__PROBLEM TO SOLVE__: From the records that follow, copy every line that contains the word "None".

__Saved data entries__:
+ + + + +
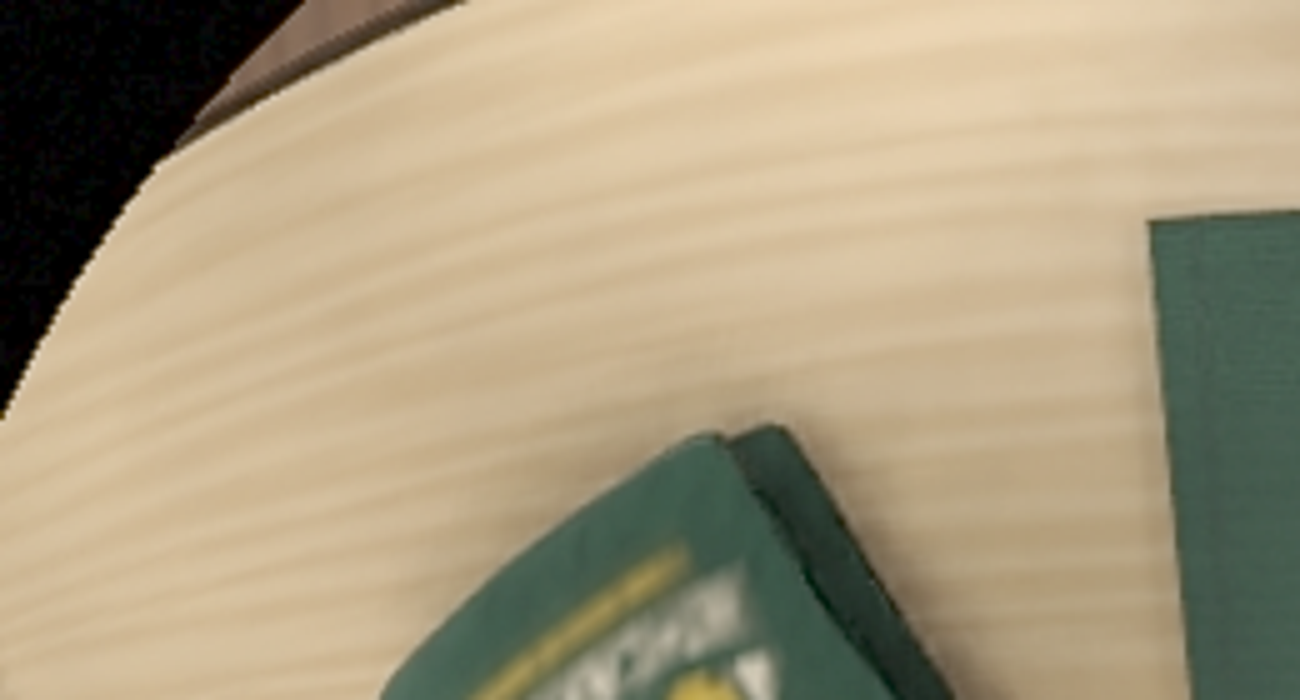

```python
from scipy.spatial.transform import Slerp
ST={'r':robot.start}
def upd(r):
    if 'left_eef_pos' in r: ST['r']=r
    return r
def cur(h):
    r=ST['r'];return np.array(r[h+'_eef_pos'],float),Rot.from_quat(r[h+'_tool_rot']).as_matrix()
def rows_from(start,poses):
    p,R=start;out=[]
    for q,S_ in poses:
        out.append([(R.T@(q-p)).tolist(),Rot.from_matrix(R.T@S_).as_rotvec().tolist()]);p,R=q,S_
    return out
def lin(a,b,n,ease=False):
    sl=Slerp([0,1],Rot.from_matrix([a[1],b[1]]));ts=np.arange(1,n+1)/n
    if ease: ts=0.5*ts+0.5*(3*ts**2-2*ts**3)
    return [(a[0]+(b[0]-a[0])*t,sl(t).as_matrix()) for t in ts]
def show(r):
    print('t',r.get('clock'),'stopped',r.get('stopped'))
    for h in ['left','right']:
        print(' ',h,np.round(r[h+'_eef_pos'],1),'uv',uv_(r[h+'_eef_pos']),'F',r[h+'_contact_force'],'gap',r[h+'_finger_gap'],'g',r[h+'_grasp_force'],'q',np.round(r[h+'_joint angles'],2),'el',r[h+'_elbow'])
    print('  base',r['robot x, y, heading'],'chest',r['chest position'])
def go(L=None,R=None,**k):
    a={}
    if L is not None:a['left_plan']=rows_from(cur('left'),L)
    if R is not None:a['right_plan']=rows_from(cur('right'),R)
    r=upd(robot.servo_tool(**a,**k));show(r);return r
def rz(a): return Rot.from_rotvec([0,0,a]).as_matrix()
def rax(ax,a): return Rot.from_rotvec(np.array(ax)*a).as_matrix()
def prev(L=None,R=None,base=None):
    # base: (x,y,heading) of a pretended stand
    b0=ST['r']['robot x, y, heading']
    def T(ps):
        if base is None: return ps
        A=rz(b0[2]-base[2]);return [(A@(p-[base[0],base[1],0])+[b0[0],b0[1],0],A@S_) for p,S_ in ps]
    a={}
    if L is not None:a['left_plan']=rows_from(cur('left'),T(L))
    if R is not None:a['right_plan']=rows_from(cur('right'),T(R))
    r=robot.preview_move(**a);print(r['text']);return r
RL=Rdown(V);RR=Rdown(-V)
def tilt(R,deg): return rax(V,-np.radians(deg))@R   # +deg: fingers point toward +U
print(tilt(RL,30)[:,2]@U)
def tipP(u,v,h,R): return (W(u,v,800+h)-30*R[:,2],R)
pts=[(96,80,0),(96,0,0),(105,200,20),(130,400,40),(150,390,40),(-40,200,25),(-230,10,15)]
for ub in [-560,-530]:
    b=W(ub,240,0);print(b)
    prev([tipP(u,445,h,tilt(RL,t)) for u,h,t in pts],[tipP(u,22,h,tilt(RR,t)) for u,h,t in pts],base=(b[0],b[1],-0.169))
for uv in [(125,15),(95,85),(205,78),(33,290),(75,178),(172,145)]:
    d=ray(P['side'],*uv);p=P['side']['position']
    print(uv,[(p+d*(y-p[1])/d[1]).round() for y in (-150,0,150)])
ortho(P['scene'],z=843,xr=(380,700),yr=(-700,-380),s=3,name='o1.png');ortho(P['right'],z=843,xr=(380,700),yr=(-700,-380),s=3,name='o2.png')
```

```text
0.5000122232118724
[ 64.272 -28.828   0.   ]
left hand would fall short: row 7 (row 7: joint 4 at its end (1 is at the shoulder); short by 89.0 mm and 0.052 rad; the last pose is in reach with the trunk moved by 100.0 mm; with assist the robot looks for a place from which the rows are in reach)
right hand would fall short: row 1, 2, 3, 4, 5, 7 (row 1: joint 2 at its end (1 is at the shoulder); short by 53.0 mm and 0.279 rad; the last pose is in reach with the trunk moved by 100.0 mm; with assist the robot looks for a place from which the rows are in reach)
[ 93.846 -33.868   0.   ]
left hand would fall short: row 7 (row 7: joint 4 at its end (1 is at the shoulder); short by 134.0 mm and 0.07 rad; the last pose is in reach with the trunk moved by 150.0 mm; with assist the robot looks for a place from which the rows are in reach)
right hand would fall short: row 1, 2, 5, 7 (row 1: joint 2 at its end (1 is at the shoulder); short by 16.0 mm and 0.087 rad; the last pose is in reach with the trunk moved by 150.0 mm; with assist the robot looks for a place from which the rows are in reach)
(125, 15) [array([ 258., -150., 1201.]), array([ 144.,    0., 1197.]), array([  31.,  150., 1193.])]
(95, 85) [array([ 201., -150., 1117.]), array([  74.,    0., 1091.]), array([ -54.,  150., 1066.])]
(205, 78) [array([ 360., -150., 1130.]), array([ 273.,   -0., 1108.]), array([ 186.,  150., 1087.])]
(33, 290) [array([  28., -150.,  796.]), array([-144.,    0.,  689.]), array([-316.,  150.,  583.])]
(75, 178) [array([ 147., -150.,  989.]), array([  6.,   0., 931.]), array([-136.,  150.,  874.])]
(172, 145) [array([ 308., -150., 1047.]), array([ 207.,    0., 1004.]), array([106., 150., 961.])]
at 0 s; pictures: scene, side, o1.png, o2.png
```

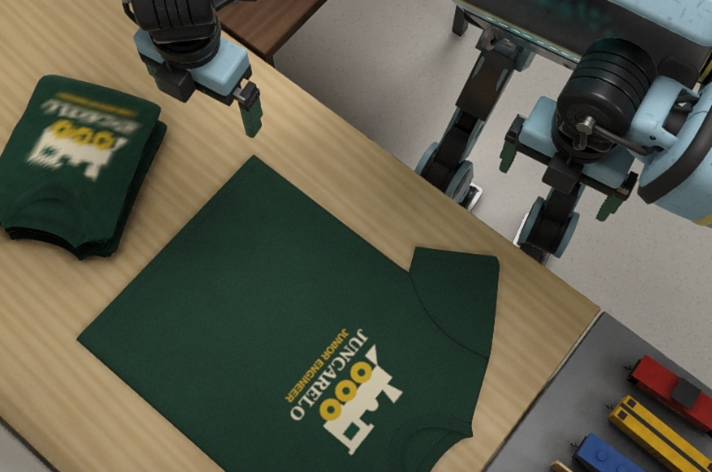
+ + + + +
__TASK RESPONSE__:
def go(L=None,R=None,**k):
    if L is not None:a['left_plan']=rows_from(cur('left'),L)
    if R is not None:a['right_plan']=rows_from(cur('right'),R)
def prev(L=None,R=None,base=None):
        if base is None: return ps
    if L is not None:a['left_plan']=rows_from(cur('left'),T(L))
    if R is not None:a['right_plan']=rows_from(cur('right'),T(R))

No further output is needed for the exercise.